Keempat rumpun kompetensi tersebut mencerminkan standar kompetensi pendidik / guru yang masih bersifat umum dan perlu dikemas dengan menempatkan manusia sebagai makhluk ciptaan Tuhan Yang Maha Esa yang beriman dan bertaqwa, dan sebagai warga negara Indonesia yang memiliki kesadaran akan pentingnya memperkuat identitas dan semangat kebangsaan, sikap demokratis dan tanggung jawab. Secara garis besar terdapat dua elemen kompetensi guru yaitu dari kondisi internal dan kondisi eksternal. Dari laporan penelitian Sutama (2005 : 160) menyatakan, kondisi internal guru dapat berupa kemampuan, kecakapan interpersonal, serta kecakapan teknis. Sedangkan kondisi eksternal berupa kondisikondisi yang berada di luar kendali guru. Menurut Slamet (1991) disebutkan bahwa salah satu elemen yang memberi sumbangan besar terhadap sekolah yang efektif adalah guru yang berkualitas yaitu guru yang bermutu dan beretos kerja andal. Dalam makalahnya Wijoyo (2002 : 9) menuturkan penentu kompetensi guru yang jarang dipermasalahkan adalah “pengalaman”, padahal ini soal yang sangat menentukan dalam perjalanan hidup apalagi karir seseorang., sekaligus menentukan tinggi rendahnya derajat mutu dan relevansi pendidikan. Istilah kerennya “jam terbang” dan sering dikaitkan dengan “track record”. Celakanya pengalaman sering disalah artikan sebagai “masa kerja”. Orang yang lama masa kerjanya otomatis dianggap banyak pengalamannya, dan lebih gawat lagi salah arti ini dilembagakan dalam peraturan
kepegawaian negeri sipil. Setiap 4 tahun PNS berhak naik pangkat meskipun belum tentu dia menunjukkan pengalaman prestasi yang memadai. Padahal, pengalaman sama sekali bukan masa kerja, melainkan nilai-nilai hasil observasi kritis seseorang terhadap peristiwa sekililingnya yang direkonstruksi dan dikonsolidasikannya. Pengalaman tidak selalu tergantung pada masa kerja atau usia seseorang. Dari jurnal penelitian Sugiarto (2003 : 122) dinyatakan bahwa untuk memperoleh kemampuan guru mengelola pembelajaran yang tinggi, harus didukung oleh motivasi kerja, etos
kerja, pengalaman mengajar yang banyak, jenis dan lama penataran yang banyak dan tingkat pendidikan yang tinggi. Dari penelitian Sutama (2005 : 157 – 158) ditemukan bahwa partisipasi aktif dalam MGMP dapat meningkatkan kinerja atau kompetensi guru. Sedangkan dari penelitian Djumali (2005 : 42) dinyatakan bahwa faktor penghasilan merupakan faktor utama bagi peningkatan kinerja atau kompetensi guru. Banyak faktor yang dapat mempengaruhi kompetensi guru dalam pembelajaran.

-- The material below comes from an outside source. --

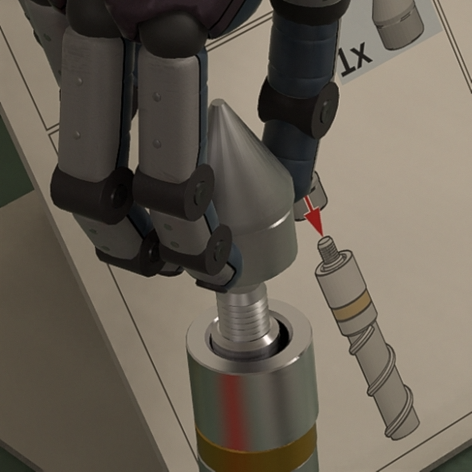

Menurut peneliti, ada beberapa faktor yang strategis dalam arti sangat dominan mempengaruhi kompetensi guru yang dapat diamati dan diukur, serta secara umum dimiliki dan dilakukan guru, antara lain : etos kerja, pengalaman mengajar, pendidikan, kesejahteraan, status kepegawaian, beban mengajar, keterlibatan dalam MGMP, dan sarana prasarana sekolah.

BAB II
PEMBAHASAN MASALAH
A.    Guru Kurang Memiliki Kompetensi
Berdasarkan uraian latar belakang masalah di atas, dapat diidentifikasi beberapa
permasalahan sebagai berikut :
1.      Dalam berbagai kasus, kualitas sistem pendidikan secara keseluruhan berkaitan dengan kualitas guru. Dewasa ini kualitas atau kompetensi guru di Indonesia masih tergolong relatif rendah, untuk itu peningkatan kualitas pendidikan harus dilakukan melalui upaya peningkatan kompetensi guru. Sebagai agen pembelajaran, seorang guru atau pendidik dipersyaratkan memiliki kompetensi yang meliputi kompetensi pedagogik, kompetensi profesional,kompetensi kepribadian dan kompetensi sosial.

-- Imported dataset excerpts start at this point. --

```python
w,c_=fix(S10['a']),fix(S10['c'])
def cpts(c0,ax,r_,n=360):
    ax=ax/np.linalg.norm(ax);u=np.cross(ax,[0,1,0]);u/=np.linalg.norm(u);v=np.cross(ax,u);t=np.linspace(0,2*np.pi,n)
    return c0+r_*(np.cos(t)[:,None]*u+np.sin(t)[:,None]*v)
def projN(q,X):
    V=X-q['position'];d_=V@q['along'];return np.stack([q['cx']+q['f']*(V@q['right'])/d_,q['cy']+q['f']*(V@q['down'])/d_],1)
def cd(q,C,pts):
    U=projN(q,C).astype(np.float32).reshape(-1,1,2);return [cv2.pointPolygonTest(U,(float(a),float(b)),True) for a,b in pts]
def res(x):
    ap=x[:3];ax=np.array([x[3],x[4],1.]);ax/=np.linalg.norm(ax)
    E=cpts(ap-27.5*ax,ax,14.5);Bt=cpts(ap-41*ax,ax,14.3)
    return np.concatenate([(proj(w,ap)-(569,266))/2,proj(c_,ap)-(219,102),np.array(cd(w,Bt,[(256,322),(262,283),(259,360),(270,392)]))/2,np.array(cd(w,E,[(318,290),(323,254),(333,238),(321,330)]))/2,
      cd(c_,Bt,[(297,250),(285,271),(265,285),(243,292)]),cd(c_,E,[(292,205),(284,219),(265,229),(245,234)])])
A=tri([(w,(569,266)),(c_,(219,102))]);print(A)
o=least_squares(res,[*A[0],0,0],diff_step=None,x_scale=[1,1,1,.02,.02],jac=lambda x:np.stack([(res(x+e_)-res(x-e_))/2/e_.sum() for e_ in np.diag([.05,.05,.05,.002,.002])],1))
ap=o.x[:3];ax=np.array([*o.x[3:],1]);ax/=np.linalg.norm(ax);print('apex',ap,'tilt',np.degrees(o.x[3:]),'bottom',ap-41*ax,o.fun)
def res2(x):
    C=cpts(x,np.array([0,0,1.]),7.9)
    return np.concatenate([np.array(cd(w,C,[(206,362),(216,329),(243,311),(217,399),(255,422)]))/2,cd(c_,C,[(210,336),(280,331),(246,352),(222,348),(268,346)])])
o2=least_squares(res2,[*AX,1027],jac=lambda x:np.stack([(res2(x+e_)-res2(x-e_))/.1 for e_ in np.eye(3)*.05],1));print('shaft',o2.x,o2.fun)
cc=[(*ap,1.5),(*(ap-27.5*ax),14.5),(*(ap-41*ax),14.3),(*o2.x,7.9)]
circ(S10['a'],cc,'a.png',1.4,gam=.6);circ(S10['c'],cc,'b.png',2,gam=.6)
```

2.      Kompetensi guru dalam pembelajaran yang rendah ditunjukkan dengan etos kerja guruyang rendah, kurang disiplin, tidak tepat waktu, korupsi waktu, kurang memiliki rasa bangga pada pekerjaannya dan kurang memiliki komitmen dan kesetiaan pada profesi dan tempat bekerja.
3.      Terdapat 45,96% tenaga kependidikan pada jenjang pendidikan dasar dan menengah belum memenuhi kualifikasi pendidikan minimal. Persentase ini semakin besar bila dilihat dari persyaratan kualifikasi pendidikan minimal guru yang ditetapkan dalam PP RI No 19 tahun 2005 Tentang Standar Nasional Pendidikan (SNP).

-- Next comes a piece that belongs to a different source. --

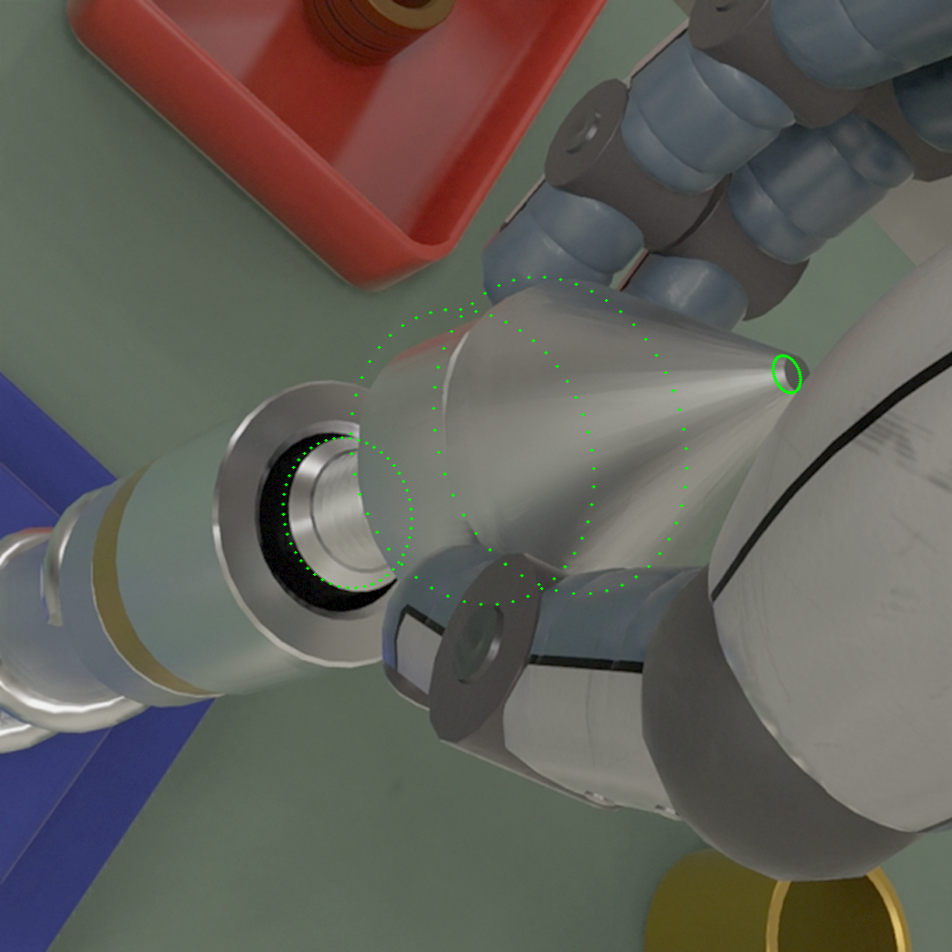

4.      Kompetensi minimal guru pemula tidak sama dengan guru pratama, guru madya, guru pembina dan guru utama. Guru senior yang sudah meniti kariernya mempunyai lebih banyak wawasan kepribadian dan keprofesionalan serta wawasan teoritik pembelajaran dan penampilan.
5.      Pembagian tugas guru mengajar biasanya berdasarkan asas manfaat, dimana untuk guru tetap (PNS) mendapatkan beban mengajar yang lebih besar dari kewajiban yang sudah ditetapkan. Ini dilakukan untuk menghindari pengeluaran rutin sekolah yang bisa membengkak, jika beban mengajar guru PNS, sesuai dengan ketentuan atau bahkan berkurang. Sebaliknya bagi guru non PNS diberikan beban mengajar yang lebih sedikit, hal ini mengakibatkan menurunnya daya kemampuan atau minat untuk mengajar dengan penuh tanggung jawab.\
6.      Baik guru PNS maupun non PNS yang mendapat beban mengajar tidak sesuai dengan keinginan atau bahkan diharuskan mengampu mata pelajaran yang bukan bidangnya dengan tanpa mendapatkan sumbangan insentif yang memadai, apalagi gaji tetap yang diterima tidak menunjang lajunya krisis ekonomi, serta tidak terpenuhinya kebutuhan lahir maupun batin akan menurunkan kepedulian dan tanggung jawab terhadap hasil belajar siswa.
7.      Untuk menambah wawasan dan berkumpul menyamakan persepsi materi-materi esensial, guru mata pelajaran tertentu mendapat kesempatan untuk melakukan kegiatan MGMP (Musyawarah Guru Mata Pelajaran) yang dijadwalkan satu minggu satu kali pertemuan. Ada kalanya jadwal ini benar-benar dimanfaatkan oleh guru untuk hadir, tapi kadang disalahgunakan guru untuk melakukan kegiatan lain di luar kegiatan MGMP.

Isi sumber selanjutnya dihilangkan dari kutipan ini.